Mas, ao fim do dia, dei por mim toda curvada, com uma crise de rins que nem de deixava ver bem. Dei por mim com o meu marido a chamar-me para que não passasse a noite no sofá. Dei por mim às 5 da manhã a olhar para o relógio que isto da mudança da hora ainda não "baixou" em mim. Dei por mim já em grande nesta segunda-feira. Que a semana já começou. E vai passar a correr!
 
Dei por mim, aqui, a desejar-vos uma boa segunda feira. Uma boa semana. Dei por mim a pensar Então mas quando é que chega o fim de semana?

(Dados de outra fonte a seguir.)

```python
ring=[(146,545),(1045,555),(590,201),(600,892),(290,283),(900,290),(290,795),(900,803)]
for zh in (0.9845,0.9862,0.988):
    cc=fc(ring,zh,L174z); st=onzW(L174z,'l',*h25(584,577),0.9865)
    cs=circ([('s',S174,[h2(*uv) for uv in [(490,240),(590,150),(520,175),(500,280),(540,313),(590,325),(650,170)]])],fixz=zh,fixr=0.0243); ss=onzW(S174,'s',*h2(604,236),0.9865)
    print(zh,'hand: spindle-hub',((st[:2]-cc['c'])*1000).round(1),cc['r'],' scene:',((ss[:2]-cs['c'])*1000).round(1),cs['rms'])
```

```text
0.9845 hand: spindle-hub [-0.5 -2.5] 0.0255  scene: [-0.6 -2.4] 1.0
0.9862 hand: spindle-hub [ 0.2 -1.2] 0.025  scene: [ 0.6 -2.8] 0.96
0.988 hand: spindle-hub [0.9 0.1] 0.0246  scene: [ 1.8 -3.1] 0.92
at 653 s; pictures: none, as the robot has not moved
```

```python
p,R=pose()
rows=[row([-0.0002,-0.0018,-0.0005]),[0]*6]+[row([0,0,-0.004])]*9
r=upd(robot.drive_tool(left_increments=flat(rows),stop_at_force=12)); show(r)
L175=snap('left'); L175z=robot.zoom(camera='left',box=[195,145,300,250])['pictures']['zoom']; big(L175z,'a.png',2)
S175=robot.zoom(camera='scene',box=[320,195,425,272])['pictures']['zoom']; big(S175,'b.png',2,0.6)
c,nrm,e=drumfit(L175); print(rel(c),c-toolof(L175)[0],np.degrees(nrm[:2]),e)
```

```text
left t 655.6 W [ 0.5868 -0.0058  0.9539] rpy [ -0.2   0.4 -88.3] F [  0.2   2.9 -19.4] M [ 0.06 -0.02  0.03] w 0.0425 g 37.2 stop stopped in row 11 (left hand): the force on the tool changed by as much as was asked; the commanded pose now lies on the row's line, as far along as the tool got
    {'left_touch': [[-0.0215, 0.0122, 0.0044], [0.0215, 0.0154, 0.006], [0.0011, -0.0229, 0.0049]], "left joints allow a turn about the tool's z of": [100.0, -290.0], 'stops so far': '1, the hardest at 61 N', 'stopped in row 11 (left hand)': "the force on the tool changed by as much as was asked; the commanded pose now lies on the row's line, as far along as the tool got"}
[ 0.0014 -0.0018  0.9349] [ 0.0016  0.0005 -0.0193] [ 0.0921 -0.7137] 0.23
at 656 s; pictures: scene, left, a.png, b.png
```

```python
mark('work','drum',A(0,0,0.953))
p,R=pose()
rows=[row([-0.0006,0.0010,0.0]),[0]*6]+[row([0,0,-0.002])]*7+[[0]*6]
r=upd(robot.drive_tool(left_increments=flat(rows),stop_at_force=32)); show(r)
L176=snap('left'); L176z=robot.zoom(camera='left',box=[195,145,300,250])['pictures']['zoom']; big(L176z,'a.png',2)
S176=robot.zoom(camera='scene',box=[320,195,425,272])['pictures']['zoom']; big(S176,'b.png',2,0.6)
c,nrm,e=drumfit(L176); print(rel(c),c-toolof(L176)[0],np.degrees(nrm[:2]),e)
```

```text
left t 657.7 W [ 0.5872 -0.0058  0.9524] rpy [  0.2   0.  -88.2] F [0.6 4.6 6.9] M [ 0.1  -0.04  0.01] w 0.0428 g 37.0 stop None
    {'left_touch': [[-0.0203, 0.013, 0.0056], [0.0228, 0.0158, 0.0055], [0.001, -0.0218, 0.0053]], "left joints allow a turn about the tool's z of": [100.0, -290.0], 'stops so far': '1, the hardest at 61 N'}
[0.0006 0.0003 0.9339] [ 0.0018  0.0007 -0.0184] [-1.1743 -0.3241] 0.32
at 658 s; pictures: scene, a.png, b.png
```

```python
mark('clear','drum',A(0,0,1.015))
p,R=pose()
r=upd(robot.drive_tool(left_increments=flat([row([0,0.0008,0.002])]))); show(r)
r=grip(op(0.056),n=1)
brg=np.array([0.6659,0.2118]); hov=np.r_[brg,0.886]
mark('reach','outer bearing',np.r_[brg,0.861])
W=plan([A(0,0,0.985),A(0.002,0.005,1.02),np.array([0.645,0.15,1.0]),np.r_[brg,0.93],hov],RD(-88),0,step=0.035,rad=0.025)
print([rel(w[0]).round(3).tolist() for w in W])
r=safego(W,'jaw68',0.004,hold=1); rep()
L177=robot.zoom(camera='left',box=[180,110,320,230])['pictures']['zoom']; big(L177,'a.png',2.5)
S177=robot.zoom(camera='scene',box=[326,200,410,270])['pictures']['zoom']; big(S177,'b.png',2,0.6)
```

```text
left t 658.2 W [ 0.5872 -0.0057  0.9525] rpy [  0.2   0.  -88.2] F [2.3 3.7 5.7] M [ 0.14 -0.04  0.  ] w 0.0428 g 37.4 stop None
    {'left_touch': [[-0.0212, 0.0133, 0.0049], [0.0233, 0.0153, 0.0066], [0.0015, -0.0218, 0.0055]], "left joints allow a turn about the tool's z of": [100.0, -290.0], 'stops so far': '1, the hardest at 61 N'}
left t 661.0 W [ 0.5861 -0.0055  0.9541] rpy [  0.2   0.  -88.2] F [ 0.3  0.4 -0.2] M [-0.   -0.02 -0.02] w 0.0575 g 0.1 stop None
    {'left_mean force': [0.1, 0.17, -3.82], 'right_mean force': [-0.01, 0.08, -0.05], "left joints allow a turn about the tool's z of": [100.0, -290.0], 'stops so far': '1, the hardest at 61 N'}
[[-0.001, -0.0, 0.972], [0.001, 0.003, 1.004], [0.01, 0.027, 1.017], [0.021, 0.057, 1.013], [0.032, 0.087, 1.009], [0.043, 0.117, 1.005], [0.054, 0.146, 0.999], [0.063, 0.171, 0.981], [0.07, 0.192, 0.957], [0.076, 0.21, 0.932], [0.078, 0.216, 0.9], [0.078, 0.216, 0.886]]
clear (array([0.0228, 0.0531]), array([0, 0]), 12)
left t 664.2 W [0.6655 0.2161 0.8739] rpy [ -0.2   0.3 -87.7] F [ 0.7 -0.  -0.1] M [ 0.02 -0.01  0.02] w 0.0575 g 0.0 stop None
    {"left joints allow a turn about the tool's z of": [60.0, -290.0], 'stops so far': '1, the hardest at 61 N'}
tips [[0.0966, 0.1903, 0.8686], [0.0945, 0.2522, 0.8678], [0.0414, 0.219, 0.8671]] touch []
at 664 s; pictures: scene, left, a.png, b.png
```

quinta-feira, 23 de outubro de 2014

O monstro voltou a atacar!!

Estou que não posso! Lembram-se de ter-vos falado do monstro que é a minha filha? Pois, o monstro voltou a atacar... e, desta vez, não satisfeita com bons resultados, ainda fez o brilharete de ter sido a melhor da turma. É que nem a mudança para uma nova escola, um novo ciclo, um novo sistema de ensino, o facto de ter "n" professores, novos amigos, de estar no jornal da escola e no desporto escolar, abalaram a rapariga!! Então não é que recebeu hoje o primeiro teste que fez, o de matemática, e teve 96%? Então não é que foi a melhor da turma? Então não é que a nossa menina é o elo mais forte?
 
Pelo menos cá de casa, que testes destes, a matemática, nunca foi coisa que eu ou o pai tivéssemos visto! Aliás, de tão lindinho que está o teste, limpinho, com uma carrada de "certos" enormes e perfeitos, até estou a pensar emoldurá-lo! Ahahahahah! Juro que nunca tinha visto um teste de matemática assim!!! :) :)
 
E ela, a malandra, quando me viu no portão da escola bem tentou disfarçar. Mas não conseguiu... vi logo na cara dela que a coisa era boa!! Estamos mesmo MUITO felizes. Todos cá em casa fizemos uma festa. E ela, a minha princesa, é o nosso orgulho...
 
(Tenho cá para mim que um dia vou pagar por isto! Tenho mesmo! Mas enquanto o pau vai e vem aliviam as costas!!)

É uma animação pegada

Alguns de vocês que seguem o Contos com amoras no facebook, sabem que costumo reproduzir as coisas giras que eles vão dizendo diariamente. Às vezes não consigo acompanhar o ritmo e escrever tudo em tempo útil. Outras vezes escrevo num papel ou tento não esquecer-me para registar. A minha memória já não é o que era.
 
Ontem virou-se ela:
- Ó mãe, tu gostavas de ser assim... muito... famosa! Aparecer na televisão muitas vezes??
Eu: Ó filha! A fama sai muito cara...
Ela: O quê? Temos de pagar?
 
Outra:
Ele: Mãe, amanhã quando eu acordar podes pôr a tocar o "Bailando"?
Eu: Então porquê?
Ela: Porque a Isabel (a educadora) disse que devemos acordar bem dispostos!
Eu: Então, mas para isso não precisas de ouvir essa música...
Ele: Preciso sim, mãe! Tu quando ouves isso danças sempre com o pai e ficam bem dispostos!!
 
Tenho dias que são estes momentos o melhor do meu dia. Sem dúvida nenhuma. E este registo que aqui faço e partilho convosco, acaba por ser uma forma de perpetuar estas memórias.